Orion-100B Macrocosmos: 100B Model Trained Over the Internet

Macrocosmos has launched the first stage of Project Orion, and the early results redefine what distributed AI training can achieve. The team behind Bittensor IOTA SN9 trained Orion-100B, a 100 billion parameter model running across globally distributed single GPUs over the public internet. The team calls this the largest distributed large language model pretraining run ever conducted over the open internet. It arrives with a claim that should grab the attention of every AI lab watching compute costs climb.

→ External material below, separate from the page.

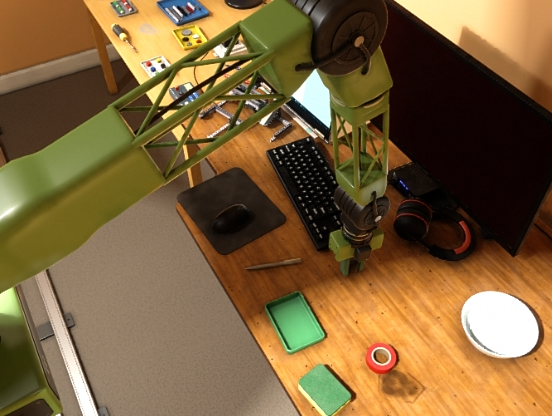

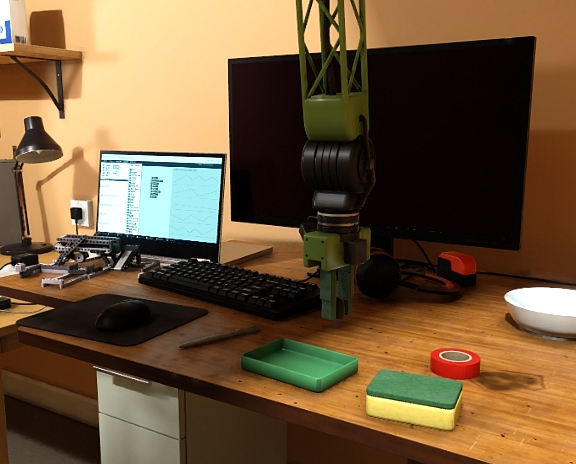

The headline number is striking. Orion-100B Macrocosmos reached roughly 65% of the training speed of an equivalent datacenter setup. Yet it ran on hardware that costs a fraction of the price. For an industry that treats billion-dollar datacenters as the only path to frontier models, this marks a genuine inflection point. The run shows that underutilized compute scattered around the world can become real frontier training capacity.

What Orion-100B Macrocosmos Actually Achieved

Orion-100B Macrocosmos was an early pretraining run on a 100 billion parameter model. It used a modified Llama-3.2 architecture. The team sharded the model across 16 pipeline-parallel stages with 3 replicas, totaling 48 devices. Each stage ran on a single Nvidia A100 80GB GPU hosted by a non-colocated peer. These peers sat across five datacenters within the United States. Multiple providers supplied the GPUs, with median upload and download speeds of 856 and 1322 mbps. Those figures reflect ordinary commodity internet rather than specialized interconnect.

The run trained for roughly 1.1 billion tokens of the fineweb-edu-score-2 dataset. It lasted about two days before the team stopped it for cost reasons. Throughout training, the system sustained an average Model FLOP Utilization (MFU) of 30.8% on the A100 chips. The peak sustained MFU hit 38% over a six hour window without churn. Average system throughput sat around 9000 tokens per second. Macrocosmos states that no distributed pipeline-parallel training run has ever reported a higher MFU.

The efficiency figures translate directly into competitive training speeds. The 30.8% average MFU equals training roughly 65% as fast as co-located devices with high bandwidth interconnect. The peak sustained figure reaches 82%. Orion-100B also hit overall training utilization of 81.8%. That number matches the earlier INTELLECT-1 run while training a model ten times larger.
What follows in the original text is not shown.